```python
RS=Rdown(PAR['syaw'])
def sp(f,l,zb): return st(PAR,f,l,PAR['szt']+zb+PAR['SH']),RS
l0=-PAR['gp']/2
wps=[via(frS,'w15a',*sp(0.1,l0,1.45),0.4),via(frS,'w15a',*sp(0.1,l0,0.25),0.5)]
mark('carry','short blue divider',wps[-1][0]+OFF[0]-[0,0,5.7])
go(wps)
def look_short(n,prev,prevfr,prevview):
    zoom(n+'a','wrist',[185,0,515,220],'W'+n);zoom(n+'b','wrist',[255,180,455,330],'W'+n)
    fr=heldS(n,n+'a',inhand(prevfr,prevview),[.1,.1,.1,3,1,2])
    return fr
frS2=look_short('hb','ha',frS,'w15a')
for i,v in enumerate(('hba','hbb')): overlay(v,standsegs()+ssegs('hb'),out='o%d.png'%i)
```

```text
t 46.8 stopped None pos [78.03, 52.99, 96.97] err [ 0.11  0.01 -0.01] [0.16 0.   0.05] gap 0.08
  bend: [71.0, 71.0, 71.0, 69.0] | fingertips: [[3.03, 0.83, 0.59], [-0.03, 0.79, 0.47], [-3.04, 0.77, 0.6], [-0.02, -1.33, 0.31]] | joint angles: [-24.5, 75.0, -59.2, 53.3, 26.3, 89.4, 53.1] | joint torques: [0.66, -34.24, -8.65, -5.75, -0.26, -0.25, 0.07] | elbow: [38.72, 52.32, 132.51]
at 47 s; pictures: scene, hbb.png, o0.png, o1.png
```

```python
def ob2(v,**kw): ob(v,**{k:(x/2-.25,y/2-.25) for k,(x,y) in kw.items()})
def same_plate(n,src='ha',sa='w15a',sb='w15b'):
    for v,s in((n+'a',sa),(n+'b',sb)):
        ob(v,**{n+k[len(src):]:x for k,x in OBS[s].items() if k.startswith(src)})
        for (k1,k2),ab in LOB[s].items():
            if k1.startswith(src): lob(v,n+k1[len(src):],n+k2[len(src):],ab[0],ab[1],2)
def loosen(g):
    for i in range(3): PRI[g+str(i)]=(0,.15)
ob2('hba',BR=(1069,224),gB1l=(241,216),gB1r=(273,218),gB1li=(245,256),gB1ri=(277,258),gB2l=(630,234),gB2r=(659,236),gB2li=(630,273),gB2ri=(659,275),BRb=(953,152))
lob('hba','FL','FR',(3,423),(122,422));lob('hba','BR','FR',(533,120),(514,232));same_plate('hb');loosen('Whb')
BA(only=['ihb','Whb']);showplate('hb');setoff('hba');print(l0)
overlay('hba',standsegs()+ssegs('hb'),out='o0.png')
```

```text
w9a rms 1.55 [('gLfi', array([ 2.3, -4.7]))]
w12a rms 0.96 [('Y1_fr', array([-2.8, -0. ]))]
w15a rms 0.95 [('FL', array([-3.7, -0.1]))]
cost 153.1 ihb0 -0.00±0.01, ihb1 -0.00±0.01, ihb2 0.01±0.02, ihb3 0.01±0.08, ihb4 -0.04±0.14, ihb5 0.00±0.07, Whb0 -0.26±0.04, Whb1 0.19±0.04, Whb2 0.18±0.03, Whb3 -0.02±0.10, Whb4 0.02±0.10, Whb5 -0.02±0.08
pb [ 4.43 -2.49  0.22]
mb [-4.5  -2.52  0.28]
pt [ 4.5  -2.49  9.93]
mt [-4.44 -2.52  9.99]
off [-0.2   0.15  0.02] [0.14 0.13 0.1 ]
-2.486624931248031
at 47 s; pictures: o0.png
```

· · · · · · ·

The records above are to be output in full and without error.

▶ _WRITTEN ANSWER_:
```python
RS=Rdown(PAR['syaw'])
def sp(f,l,zb): return st(PAR,f,l,PAR['szt']+zb+PAR['SH']),RS
l0=-PAR['gp']/2
wps=[via(frS,'w15a',*sp(0.1,l0,1.45),0.4),via(frS,'w15a',*sp(0.1,l0,0.25),0.5)]
mark('carry','short blue divider',wps[-1][0]+OFF[0]-[0,0,5.7])
go(wps)
def look_short(n,prev,prevfr,prevview):
    zoom(n+'a','wrist',[185,0,515,220],'W'+n);zoom(n+'b','wrist',[255,180,455,330],'W'+n)
    fr=heldS(n,n+'a',inhand(prevfr,prevview),[.1,.1,.1,3,1,2])
    return fr
frS2=look_short('hb','ha',frS,'w15a')
for i,v in enumerate(('hba','hbb')): overlay(v,standsegs()+ssegs('hb'),out='o%d.png'%i)
```

```text
t 46.8 stopped None pos [78.03, 52.99, 96.97] err [ 0.11  0.01 -0.01] [0.16 0.   0.05] gap 0.08
  bend: [71.0, 71.0, 71.0, 69.0] | fingertips: [[3.03, 0.83, 0.59], [-0.03, 0.79, 0.47], [-3.04, 0.77, 0.6], [-0.02, -1.33, 0.31]] | joint angles: [-24.5, 75.0, -59.2, 53.3, 26.3, 89.4, 53.1] | joint torques: [0.66, -34.24, -8.65, -5.75, -0.26, -0.25, 0.07] | elbow: [38.72, 52.32, 132.51]
at 47 s; pictures: scene, hbb.png, o0.png, o1.png
```

```python
def ob2(v,**kw): ob(v,**{k:(x/2-.25,y/2-.25) for k,(x,y) in kw.items()})
def same_plate(n,src='ha',sa='w15a',sb='w15b'):
    for v,s in((n+'a',sa),(n+'b',sb)):
        ob(v,**{n+k[len(src):]:x for k,x in OBS[s].items() if k.startswith(src)})
        for (k1,k2),ab in LOB[s].items():
            if k1.startswith(src): lob(v,n+k1[len(src):],n+k2[len(src):],ab[0],ab[1],2)
def loosen(g):
    for i in range(3): PRI[g+str(i)]=(0,.15)
ob2('hba',BR=(1069,224),gB1l=(241,216),gB1r=(273,218),gB1li=(245,256),gB1ri=(277,258),gB2l=(630,234),gB2r=(659,236),gB2li=(630,273),gB2ri=(659,275),BRb=(953,152))
lob('hba','FL','FR',(3,423),(122,422));lob('hba','BR','FR',(533,120),(514,232));same_plate('hb');loosen('Whb')
BA(only=['ihb','Whb']);showplate('hb');setoff('hba');print(l0)
overlay('hba',standsegs()+ssegs('hb'),out='o0.png')
```

```text
w9a rms 1.55 [('gLfi', array([ 2.3, -4.7]))]
w12a rms 0.96 [('Y1_fr', array([-2.8, -0. ]))]
w15a rms 0.95 [('FL', array([-3.7, -0.1]))]
cost 153.1 ihb0 -0.00±0.01, ihb1 -0.00±0.01, ihb2 0.01±0.02, ihb3 0.01±0.08, ihb4 -0.04±0.14, ihb5 0.00±0.07, Whb0 -0.26±0.04, Whb1 0.19±0.04, Whb2 0.18±0.03, Whb3 -0.02±0.10, Whb4 0.02±0.10, Whb5 -0.02±0.08
pb [ 4.43 -2.49  0.22]
mb [-4.5  -2.52  0.28]
pt [ 4.5  -2.49  9.93]
mt [-4.44 -2.52  9.99]
off [-0.2   0.15  0.02] [0.14 0.13 0.1 ]
-2.486624931248031
at 47 s; pictures: o0.png
```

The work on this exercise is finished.